Article d’Angeliki Giannakidou, fondatrice et présidente du conseil d’administration du Musée ethnologique de Thrace

En 2025, l’alimentation et la nutrition sont au cœur d’une crise majeure, climatique, écologique et sociale, résultant de notre crise culturelle.
Notre conception technocratique et notre gestion de la production des produits alimentaires semblent non seulement ne pas apporter de solution à notre autosuffisance alimentaire, mais menace et renforce également notre insécurité alimentaire. Et cette crise révèle la nécessité de rétablir notre relation avec la nature, dans une relation d’interdépendance et non de domination, de renouer avec le cycle du temps, de redécouvrir la force de la communauté, car sans responsabilités collectives, il est impossible de faire face à l’aridité, à la maladie, au chaos…
Le code qui nous relie à la terre, à la cyclicité du temps (mort-renaissance, hiver-printemps) et à la communauté, c’est la nourriture.


La nourriture et l’alimentation sont vecteurs de la mémoire culturelle, car elles préservent les techniques et reproduisent les liens sociaux, (repas collectifs, fêtes) deviennent nostalgiques car le cerveau associe directement le goût aux émotions.
Elles couvrent le besoin primordial des êtres humains de survivre et de vivre, nourrissant à la fois l’estomac collectif, selon l’anthropologue matérialiste Marvin Harris, et l’esprit collectif selon l’anthropologue structuraliste Claude Lévi-Strauss.
Cette histoire condensée de traditions est un réservoir de conceptions religieuses et culturelles, marquant des frontières et des identités, des histoires de camaraderie et de bonheur depuis l’époque homérique à nos jours.

Même aujourd’hui, à l’ère de l’intelligence artificielle, les cérémonies religieuses orthodoxes grecques coexistent et se mêlent à des manifestations coutumières, des pratiques et des événements issus de différentes périodes historiques, qui expriment à travers le temps l’angoisse du monde rural pour une bonne année, dans l’attente de la production de la terre au fil des saisons.

Dans tous les repas rituels et les réunions familiales ou communautaires du calendrier liturgique grec, la nourriture, avec tout le poids de sa symbolique, occupe une place prépondérante.
En particulier en Thrace, à Noël.

Le Christopsomo, les Christopites et les petits pains de Noël, décorés de croix, ouverts d’un côté pour laisser entrer le bien, occupent une place centrale sur les tables de ces jours-là.

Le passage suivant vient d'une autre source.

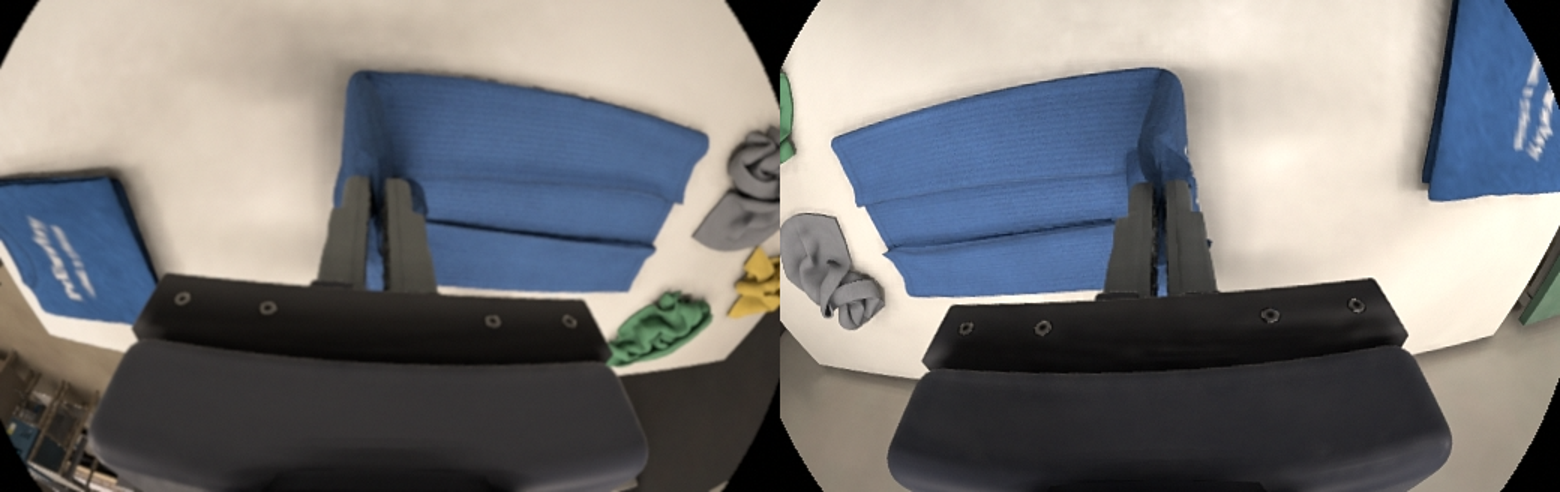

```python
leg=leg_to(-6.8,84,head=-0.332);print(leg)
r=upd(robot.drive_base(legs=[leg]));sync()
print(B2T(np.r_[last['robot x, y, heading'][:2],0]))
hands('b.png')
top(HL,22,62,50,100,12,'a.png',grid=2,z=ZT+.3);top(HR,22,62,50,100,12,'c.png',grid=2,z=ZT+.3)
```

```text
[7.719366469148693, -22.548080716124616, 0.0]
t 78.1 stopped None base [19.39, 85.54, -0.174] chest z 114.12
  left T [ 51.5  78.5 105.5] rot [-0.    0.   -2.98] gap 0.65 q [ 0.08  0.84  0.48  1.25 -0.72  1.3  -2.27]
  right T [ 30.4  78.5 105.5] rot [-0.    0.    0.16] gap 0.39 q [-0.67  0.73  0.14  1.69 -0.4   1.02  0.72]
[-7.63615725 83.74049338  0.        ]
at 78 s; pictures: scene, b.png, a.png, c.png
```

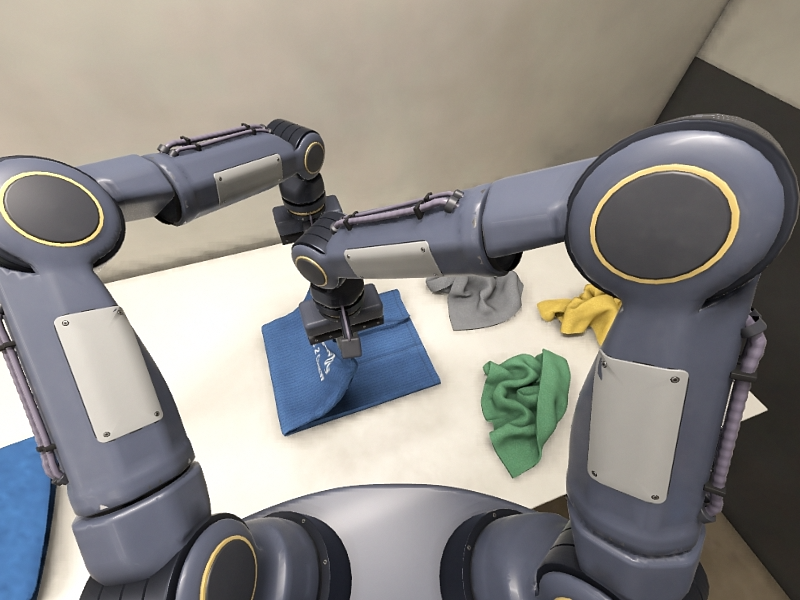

On trouve également diverses offrandes sucrées, des pâtisseries aux pommes et des « katachysmata » aux graines de grenade, les striftopites, les saragli et les sarma avec du chou, enroulés symboliquement en référence au Christ, enfant « enveloppé dans des langes », tous préparés et chargés de symbolisme afin d’assurer une bonne année, la fertilité de la terre et des hommes.

L’une des histoires alimentaires les plus intéressantes de la douzaine de jours en Thrace est celle des cochons. Cet animal domestique est élevé avec soin toute l’année pour être abattu et consommé. Un abattage nécessaire que la logique du rituel justifiait.


Les neuf plats de la veille de Noël sont encore aujourd’hui respectés par tous les habitants de Thrace, tant au niveau familial que collectif. Le caractère sacré du repas est renforcé par les pratiques rituelles et la symbolique des neuf aliments qui correspondent aux neuf mois de grossesse de la Vierge Marie. Tout cela est porteur de sens, c’est une manière pour les communautés d’exprimer leur respect, leur crainte, leur espoir, leur manque et leurs attentes.


Aujourd’hui, tous ces signes n’ont pas disparu, mais ils ont changé de forme. Cela se confirme dans la tarte ornée de marques. La Vasilopita en Thrace grecque est une tarte au fromage torsadée dans laquelle, au lieu de l’habituelle pièce de monnaie, on place des « marques » porte-bonheur.

Des marques telles qu’une pièce de monnaie pour la vieillesse, du charbon pour les moutons, de la paille pour les vaches et d’autres symboles correspondant aux cultures de la famille. Il y avait une marque pour chaque membre de la famille. Après quelques détails rituels, tous les symboles de la propriété familiale étaient distribués par le chef de famille. La part de la tarte qui revient à chacun avec sa marque et sa symbolique correspondante, tous partagent leur patrimoine familial avec un sentiment de responsabilité et de protection et non pas comme une propriété individuelle réelle. Et si, dans le patrimoine, la culture ou le capital animal qui lui est symboliquement attribué a prospéré, alors cela renforce la croyance que la marque a apporté la chance.

La tarte de Thrace symbolise et exprime de façon sémiotique la responsabilité collective dans la lutte face à toute crise climatique et sociale, ainsi que le développement de notre région, dont chacun a sa part de responsabilité.